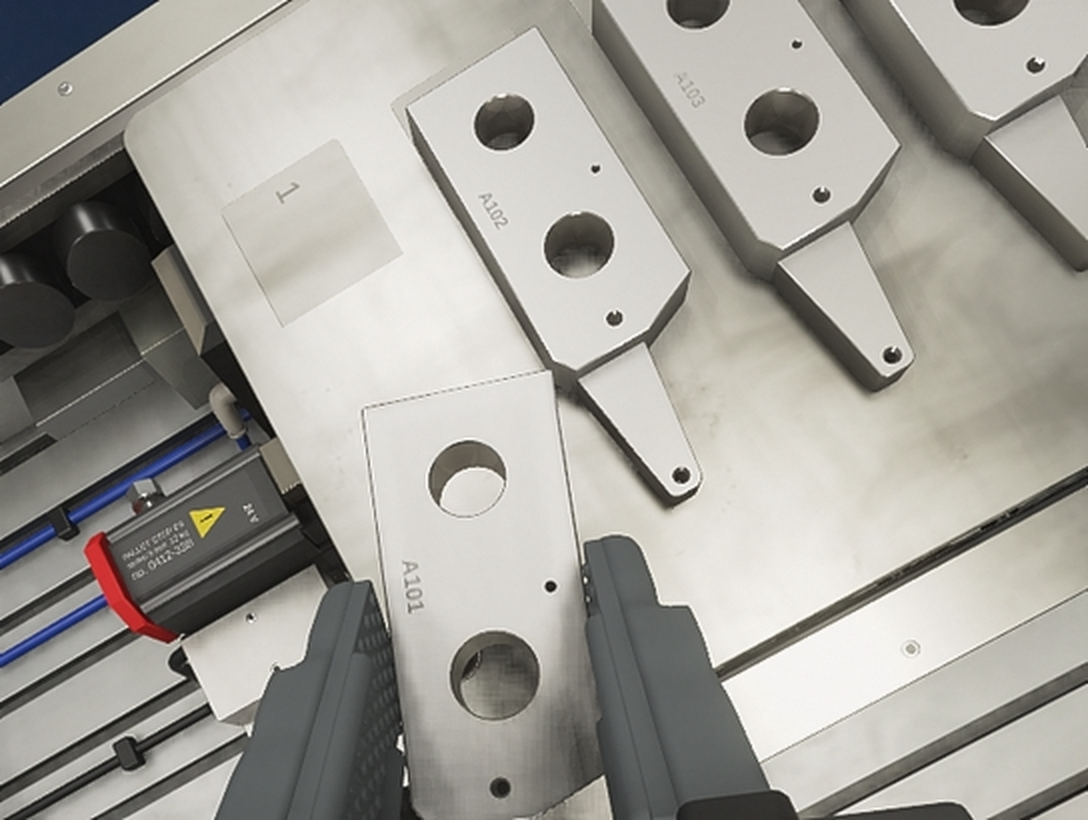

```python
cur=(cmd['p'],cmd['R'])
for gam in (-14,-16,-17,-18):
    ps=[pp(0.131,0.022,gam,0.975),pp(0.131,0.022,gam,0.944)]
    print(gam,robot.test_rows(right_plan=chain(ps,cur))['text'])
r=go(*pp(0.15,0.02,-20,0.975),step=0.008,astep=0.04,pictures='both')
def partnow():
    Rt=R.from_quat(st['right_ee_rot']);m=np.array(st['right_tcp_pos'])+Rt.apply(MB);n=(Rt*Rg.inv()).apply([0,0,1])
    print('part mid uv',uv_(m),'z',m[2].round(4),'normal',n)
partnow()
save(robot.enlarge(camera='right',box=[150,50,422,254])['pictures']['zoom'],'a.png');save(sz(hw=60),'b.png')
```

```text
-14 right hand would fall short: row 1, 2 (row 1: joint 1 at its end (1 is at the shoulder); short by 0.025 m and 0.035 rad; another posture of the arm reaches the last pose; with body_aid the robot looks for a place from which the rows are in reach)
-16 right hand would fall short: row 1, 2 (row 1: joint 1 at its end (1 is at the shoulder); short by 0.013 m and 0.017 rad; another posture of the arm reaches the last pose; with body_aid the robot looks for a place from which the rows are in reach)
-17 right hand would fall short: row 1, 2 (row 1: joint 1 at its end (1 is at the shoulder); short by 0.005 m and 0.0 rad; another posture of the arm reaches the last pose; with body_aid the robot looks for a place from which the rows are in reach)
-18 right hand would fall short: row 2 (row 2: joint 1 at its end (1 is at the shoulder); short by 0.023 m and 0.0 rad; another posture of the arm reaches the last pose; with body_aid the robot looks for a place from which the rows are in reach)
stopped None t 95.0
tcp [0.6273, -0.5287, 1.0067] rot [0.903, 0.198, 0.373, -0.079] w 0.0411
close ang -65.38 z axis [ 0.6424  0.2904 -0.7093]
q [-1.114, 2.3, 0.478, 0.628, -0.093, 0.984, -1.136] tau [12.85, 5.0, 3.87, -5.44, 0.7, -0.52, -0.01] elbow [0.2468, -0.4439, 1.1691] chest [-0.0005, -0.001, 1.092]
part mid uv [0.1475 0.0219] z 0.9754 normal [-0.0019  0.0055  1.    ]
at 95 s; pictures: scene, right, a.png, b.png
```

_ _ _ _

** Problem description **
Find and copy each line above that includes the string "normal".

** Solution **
    print('part mid uv',uv_(m),'z',m[2].round(4),'normal',n)
part mid uv [0.1475 0.0219] z 0.9754 normal [-0.0019  0.0055  1.    ]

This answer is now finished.